13 déc. 2010

Dario Argento en DVD restaurés

Une jeune femme qui vient d'aménager dans un luxueux immeuble new-yorkais apprend que l'architecte l'a conçu pour les trois divinités maléfiques qui gouvernent le monde.

Deuxième opus de sa trilogie des Mères après Suspiria, Inferno a la forme d'un opéra psychédélique où les fulgurances visuelles et sonores s'inscrivent dans des tableaux cauchemardesques où la Mort est omniprésente. Visuellement Argento s'est inspiré de la peinture préraphaélite pour ces tons bleus et roses dominants. La maison a comme dans Suspiria un rôle narratif primordial, dotée comme un être humain d'une conscience.
Après la sorcellerie dans
Suspiria, le réalisateur s'empare ici du thème de l'alchimie pour un résultat final certes inférieur en terme de scénario mais à l'esthétique aussi travaillé grâce aux expérimentations du directeur de la photo Romano Albi.

Test DVD
Inédit en DVD et blu-ray en France, Inferno présente un master restauré (image et son) à partir des négatifs originaux transférés en HD.

Technique
Un soin a visiblement été apporté à la restitution de la photographie de Romano Albani mais quelques plans flous et mal définis ajoutés à une granularité certaine dans les scènes en basse lumière procurent une déception. Les pistes mono sont correctes.

Bonus
Un module de 13', L'alchimie du mystère, est proposé comme uniquement supplément des deux éditions : des interviews de Dario Argento, Romano Albani (directeur photo) et Luigi Cozzi (collaborateur d'Argento) permettent d'analyser rapidement les parti-pris esthétiques et thématiques du film.


Dans un collège suisse, une jeune fille capable de communiquer avec les insectes retrouve la trace d'un assassin monstrueux.

Réalisé en 1984,
Phenomena peut être considéré comme un film charnière dans la carrière de Dario Argento : le fantastique, au coeur de ce conte de fée horrifique, prend nettement l'ascendant sur le giallo. De plus les débordements sanglants de Inferno ou Ténèbres laissent la place à des images poétiques et des instants magiques via le lien spécial qu'entretient l'héroïne avec les animaux et le rôle des éléments naturels.
Argento s'inspire de l'expressionnisme allemand et de la peinture romantique allemande (Caspar David Friedrich) pour une photographie plus contrastée qu'
Inferno, dans des tons plus N&B que ceux de ses précédents films.

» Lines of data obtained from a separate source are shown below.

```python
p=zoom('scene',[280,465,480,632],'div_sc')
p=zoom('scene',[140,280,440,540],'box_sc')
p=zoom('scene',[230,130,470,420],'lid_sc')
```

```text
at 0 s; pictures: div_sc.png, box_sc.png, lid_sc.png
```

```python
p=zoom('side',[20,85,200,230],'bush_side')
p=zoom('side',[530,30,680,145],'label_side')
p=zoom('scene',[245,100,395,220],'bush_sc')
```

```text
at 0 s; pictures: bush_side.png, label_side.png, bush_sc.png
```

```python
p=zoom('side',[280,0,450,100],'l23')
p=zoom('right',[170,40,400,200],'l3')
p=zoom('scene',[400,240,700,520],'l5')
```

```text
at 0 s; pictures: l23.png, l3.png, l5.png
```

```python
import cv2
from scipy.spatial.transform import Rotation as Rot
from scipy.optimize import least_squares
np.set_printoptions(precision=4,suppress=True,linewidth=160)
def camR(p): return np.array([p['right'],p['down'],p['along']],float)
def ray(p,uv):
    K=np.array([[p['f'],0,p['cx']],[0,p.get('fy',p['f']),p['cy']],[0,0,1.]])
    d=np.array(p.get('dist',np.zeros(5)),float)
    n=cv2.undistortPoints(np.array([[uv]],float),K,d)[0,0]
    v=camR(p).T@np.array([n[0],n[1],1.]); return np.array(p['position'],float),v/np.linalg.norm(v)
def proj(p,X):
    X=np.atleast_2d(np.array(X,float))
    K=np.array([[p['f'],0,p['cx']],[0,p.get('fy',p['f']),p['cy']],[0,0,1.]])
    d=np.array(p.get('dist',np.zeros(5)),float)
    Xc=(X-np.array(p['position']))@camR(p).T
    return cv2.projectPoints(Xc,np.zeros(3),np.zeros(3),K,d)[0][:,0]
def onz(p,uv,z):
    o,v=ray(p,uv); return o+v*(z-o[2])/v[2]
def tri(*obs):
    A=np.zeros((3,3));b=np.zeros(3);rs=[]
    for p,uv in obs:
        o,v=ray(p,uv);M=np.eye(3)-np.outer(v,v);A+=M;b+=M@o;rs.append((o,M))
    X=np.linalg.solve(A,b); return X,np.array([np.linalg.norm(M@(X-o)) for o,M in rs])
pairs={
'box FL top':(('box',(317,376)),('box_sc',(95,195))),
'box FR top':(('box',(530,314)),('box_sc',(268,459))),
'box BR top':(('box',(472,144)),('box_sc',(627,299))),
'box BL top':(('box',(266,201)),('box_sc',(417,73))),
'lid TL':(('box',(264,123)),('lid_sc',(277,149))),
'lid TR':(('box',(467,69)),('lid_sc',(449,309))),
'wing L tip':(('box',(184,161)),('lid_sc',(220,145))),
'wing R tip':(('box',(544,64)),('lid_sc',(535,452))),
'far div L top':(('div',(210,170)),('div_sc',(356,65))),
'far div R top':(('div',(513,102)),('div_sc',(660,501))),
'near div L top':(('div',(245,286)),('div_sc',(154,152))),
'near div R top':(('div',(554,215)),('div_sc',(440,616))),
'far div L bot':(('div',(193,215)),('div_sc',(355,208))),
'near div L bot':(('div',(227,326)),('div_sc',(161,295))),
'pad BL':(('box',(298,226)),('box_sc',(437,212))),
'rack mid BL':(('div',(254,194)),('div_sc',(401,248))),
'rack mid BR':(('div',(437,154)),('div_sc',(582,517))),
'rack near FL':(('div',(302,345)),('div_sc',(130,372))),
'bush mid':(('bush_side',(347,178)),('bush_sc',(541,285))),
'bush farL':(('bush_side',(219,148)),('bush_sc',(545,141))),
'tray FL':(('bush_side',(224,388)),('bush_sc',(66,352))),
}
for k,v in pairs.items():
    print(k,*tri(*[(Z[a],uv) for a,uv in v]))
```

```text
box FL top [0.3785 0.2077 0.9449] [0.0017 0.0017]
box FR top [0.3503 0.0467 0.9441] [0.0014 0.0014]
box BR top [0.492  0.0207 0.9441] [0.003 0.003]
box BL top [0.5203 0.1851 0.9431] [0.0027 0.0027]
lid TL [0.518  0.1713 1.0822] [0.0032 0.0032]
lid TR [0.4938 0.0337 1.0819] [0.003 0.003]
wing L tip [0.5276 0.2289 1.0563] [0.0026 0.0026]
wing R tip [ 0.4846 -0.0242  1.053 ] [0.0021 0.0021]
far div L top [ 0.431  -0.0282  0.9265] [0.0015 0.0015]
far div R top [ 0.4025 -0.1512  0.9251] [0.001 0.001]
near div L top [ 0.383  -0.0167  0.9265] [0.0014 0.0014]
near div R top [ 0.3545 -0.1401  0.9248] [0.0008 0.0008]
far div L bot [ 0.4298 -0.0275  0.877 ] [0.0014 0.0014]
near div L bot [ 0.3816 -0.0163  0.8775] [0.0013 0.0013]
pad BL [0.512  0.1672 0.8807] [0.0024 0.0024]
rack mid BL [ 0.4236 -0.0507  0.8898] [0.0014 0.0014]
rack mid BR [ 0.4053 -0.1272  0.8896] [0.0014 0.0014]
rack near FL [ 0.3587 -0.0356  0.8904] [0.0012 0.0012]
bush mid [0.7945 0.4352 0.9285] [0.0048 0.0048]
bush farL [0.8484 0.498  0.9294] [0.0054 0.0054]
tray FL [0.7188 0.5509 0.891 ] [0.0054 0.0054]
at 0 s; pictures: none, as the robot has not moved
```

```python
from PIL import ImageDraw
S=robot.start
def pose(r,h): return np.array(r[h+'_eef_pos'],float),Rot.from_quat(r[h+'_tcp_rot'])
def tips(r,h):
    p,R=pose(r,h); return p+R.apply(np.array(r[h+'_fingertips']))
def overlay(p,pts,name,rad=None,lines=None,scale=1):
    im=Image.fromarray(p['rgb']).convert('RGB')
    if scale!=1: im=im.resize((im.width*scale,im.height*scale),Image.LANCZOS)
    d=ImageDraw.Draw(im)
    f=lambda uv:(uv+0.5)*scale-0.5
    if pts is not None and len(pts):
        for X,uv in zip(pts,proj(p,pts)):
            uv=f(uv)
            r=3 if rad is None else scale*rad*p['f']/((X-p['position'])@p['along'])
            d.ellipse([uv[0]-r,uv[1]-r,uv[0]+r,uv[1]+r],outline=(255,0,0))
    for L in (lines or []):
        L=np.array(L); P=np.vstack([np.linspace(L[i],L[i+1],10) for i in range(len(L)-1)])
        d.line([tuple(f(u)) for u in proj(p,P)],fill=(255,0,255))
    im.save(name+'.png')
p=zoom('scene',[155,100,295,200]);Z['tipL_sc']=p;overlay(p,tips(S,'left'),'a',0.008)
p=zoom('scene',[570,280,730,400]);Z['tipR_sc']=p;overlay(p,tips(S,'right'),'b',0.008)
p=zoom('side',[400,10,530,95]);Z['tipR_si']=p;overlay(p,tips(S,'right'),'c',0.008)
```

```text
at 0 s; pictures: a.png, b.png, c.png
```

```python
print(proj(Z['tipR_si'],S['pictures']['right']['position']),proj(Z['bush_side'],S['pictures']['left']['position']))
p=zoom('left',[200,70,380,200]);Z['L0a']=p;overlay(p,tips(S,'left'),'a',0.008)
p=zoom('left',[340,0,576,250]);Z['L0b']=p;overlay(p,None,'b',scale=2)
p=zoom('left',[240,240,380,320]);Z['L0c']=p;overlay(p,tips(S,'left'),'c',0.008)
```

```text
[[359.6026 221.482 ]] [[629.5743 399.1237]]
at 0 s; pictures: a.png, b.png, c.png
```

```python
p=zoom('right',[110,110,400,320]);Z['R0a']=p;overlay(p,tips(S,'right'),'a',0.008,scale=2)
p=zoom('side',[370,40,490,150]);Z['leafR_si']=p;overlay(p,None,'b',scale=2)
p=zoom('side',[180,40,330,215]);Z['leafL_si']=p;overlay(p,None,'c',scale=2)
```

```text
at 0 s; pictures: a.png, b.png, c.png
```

On retrouve dans Phenomena la prédilection d'Argento pour les parcours semés d'embûches de jeunes héroïnes, il est à nouveau question comme dans le superbe Suspiria de récit d'initiation : elle découvre une personnalité émergente, une faculté extra-sensorielle lui permettant de communiquer avec les animaux qui sont des adjuvants bienvenus face à des hommes monstrueux. Malgré les excès d'une bande-son heavy metal et le recours facile car bien à la mode à l'époque et à la limite du ridicule d'un singe bienveillant, Phenomena séduit par son univers onirique traversé par une Alice somnambule interprétée par une jeune Jennifer Connelly déjà talentueuse.

Test DVD
Phenomena présente un master restauré (image et son) à partir des négatifs originaux transférés en HD, sous la supervision et avec l'approbation de Dario Argento et du chef -opérateur Romano Albani.


Technique
L'édition de Phenomena est bien au dessus techniquement de celle de Inferno (testée ici) avec une compression très solide, une définition solide se rapprochant d'une image HD pour révéler des détails inespérés. Les pistes sonores sont dynamiques notamment la vo anglaise en 2.0 par sa bonne restitution des dialogues comme du déchainement des éléments.

Bonus

On retrouve comme supplément conséquent un documentaire récent de 26 minutes commandé par l'éditeur Wild Side, Rupture et controverse, intéressants entretiens avec le réalisateur, le scénariste, le responsable des effets spéciaux et le compositeur.